Essa movimentação não foi percebida por Waldemar. Era a fonte de iniciação dos ataques adversários. É fato que Eduardo Ramos, se estivesse em condições, fecharia a linha de passe de Anderson Pedra, contudo, o sincronismo entre recuo e infiltração estava sendo bem executado na tentativa de aumentar o espaço efetivo de jogo. Nossos volantes são bem posicionais e geram jogo, mas com os encaixes com perseguições longas, abrem espaço atrás e alongam a equipe, permitindo o povoamento do setor médio-defensivo.

Quando teve o rebote, a proposta do ABC era aproximar o lateral, um dos atacantes e um dos meias. Essa triangulação confundia a marcação, pois os desmarques tiravam as referências, principalmente da dupla de zaga no segundo tempo. Com a perda da referência, nossos jogadores não sabiam se acompanhavam o marcador ou se guardavam posição, e essa indecisão era abria a possibilidade da tabela e criava espaços nos flancos e na região central.

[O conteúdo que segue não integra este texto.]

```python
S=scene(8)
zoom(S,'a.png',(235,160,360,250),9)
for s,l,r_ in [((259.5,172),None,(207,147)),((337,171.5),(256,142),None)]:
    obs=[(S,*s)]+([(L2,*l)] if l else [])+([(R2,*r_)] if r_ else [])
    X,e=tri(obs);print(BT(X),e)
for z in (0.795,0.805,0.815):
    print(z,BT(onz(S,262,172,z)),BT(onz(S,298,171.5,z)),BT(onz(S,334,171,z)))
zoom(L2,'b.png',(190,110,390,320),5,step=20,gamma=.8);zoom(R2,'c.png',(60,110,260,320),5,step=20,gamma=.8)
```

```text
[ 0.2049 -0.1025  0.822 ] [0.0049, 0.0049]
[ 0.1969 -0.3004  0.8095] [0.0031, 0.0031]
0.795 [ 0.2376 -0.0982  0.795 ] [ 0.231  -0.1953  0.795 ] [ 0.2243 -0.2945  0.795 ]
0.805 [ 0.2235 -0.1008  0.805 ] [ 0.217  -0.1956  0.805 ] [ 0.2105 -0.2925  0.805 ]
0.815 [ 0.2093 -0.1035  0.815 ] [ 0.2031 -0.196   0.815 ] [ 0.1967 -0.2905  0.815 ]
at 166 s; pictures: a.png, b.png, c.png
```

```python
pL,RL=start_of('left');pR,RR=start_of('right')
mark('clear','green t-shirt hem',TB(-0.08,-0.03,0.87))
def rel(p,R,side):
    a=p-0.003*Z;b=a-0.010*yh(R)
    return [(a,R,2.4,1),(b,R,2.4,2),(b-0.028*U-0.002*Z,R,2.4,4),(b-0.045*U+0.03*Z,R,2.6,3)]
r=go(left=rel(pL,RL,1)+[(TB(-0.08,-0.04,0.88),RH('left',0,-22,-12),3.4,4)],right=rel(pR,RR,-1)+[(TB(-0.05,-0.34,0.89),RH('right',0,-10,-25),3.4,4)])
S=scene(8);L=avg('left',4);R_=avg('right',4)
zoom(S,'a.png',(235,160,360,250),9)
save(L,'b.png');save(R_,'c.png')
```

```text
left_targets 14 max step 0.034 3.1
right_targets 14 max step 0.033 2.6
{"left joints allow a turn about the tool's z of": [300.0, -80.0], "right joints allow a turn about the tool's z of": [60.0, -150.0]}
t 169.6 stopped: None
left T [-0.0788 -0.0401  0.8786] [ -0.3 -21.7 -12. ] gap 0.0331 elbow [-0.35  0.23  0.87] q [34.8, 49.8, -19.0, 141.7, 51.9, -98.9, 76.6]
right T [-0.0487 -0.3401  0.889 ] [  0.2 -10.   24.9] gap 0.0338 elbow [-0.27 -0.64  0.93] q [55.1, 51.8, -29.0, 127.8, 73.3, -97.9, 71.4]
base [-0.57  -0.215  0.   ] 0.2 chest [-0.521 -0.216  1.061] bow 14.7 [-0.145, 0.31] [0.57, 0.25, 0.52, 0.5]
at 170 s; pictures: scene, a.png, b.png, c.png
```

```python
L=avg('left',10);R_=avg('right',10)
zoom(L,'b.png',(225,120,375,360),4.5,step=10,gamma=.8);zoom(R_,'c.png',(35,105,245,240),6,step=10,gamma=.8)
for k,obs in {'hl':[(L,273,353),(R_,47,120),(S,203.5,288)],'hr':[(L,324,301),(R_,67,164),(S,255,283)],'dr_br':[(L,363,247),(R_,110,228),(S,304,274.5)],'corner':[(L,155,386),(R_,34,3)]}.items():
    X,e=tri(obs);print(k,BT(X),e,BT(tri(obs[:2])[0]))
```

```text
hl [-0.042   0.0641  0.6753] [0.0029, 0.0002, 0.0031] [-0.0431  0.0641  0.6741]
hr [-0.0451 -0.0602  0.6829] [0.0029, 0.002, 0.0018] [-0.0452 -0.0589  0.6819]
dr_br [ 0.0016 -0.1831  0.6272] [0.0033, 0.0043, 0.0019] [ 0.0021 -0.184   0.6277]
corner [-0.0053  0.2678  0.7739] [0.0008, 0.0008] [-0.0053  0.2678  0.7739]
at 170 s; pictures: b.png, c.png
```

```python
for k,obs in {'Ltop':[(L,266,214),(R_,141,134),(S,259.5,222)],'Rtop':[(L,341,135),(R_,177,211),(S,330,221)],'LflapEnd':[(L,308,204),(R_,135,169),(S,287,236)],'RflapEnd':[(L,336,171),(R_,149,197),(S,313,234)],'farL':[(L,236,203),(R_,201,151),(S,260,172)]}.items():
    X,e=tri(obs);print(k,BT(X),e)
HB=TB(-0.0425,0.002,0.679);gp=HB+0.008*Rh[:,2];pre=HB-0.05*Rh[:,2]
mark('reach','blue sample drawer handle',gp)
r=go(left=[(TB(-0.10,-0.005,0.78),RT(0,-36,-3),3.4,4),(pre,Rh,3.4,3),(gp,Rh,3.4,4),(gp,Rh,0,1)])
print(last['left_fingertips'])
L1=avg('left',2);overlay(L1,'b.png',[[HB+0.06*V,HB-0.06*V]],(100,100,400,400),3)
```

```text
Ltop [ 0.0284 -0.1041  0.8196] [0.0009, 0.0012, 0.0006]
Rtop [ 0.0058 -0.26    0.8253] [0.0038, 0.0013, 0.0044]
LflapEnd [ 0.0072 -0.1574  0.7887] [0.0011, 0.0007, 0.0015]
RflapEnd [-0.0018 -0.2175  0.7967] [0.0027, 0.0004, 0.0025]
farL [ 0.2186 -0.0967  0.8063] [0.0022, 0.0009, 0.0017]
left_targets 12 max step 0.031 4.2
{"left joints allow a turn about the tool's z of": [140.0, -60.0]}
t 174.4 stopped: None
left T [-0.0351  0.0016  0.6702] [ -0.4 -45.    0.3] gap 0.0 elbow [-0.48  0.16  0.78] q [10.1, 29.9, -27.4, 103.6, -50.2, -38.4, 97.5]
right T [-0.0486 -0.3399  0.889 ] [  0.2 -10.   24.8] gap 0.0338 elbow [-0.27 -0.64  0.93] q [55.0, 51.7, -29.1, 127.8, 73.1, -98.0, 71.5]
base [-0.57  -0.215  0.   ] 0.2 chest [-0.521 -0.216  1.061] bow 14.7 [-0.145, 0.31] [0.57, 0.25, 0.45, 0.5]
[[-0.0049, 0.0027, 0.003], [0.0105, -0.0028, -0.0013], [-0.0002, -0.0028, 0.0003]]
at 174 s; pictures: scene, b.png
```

Um outro detalhe foi a demora no tempo de reação às jogadas. Os jogadores estavam muito estáticos, partindo sempre uns segundos atrasados, fazendo com que as coberturas defensivas fossem ineficazes. Ter como sub-princípio a zona pressionante requer boas tomadas de decisões e bom tempo de reação, e isso nós não tivemos no jogo, prejudicado ainda mais pela descompactação forçada pelo adversário com a estratégia de atrair para só então avançar.
Quando se marca zonalmente com perseguições curtas, é preciso haver recomposição e delimitar quadrantes de atuação. Se não há recomposição efetiva, os quadrantes são povoados pelo adversários com movimentações de desmarques de apoio e ruptura, gerando chances de finalização. Esse pequeno grande detalhe nos deixou à deriva na marcação e sem saída para os contra-ataques.

A estratégia para a partida foi a correta, mas não soubemos operacionalizá-la e tivemos algumas escolhas erradas. Eduardo Ramos não poderia ser escalado debilitado fisicamente, pois o modelo de jogo do ABC exigia que a marcação aos volantes fosse ativa e pressionante para evitar as transições diagonais para os laterais. Não marcá-las foi meio caminho andado para oferecer ao adversário a chance de ficar à vontade na partida.
O outro erro foi de execução das prerrogativas que as funções exigem. Recompor corretamente é fundamental para combater um jogo direto e que gera troca de passes apenas a partir do último terço do campo. Não soubemos fazer nossos princípios emergirem na partida e tivemos que sempre reagir ao que o adversário propôs, tendo que contar muitas vezes com erros de execução nas jogadas para poder sairmos e desafogarmos o jogo.
É importante ressaltar que não fomos dominados na partida, mas fomos muito bem controlados e, em um campeonato tão equilibrado, já é suficiente para não obtermos um resultado positivo. Jogar de maneira condicionada não está errado, mas é possível controlar sem ter o total domínio. Estávamos condicionados pela estratégia, mas fomos controlados pela má execução dos princípios que norteiam nosso jogo.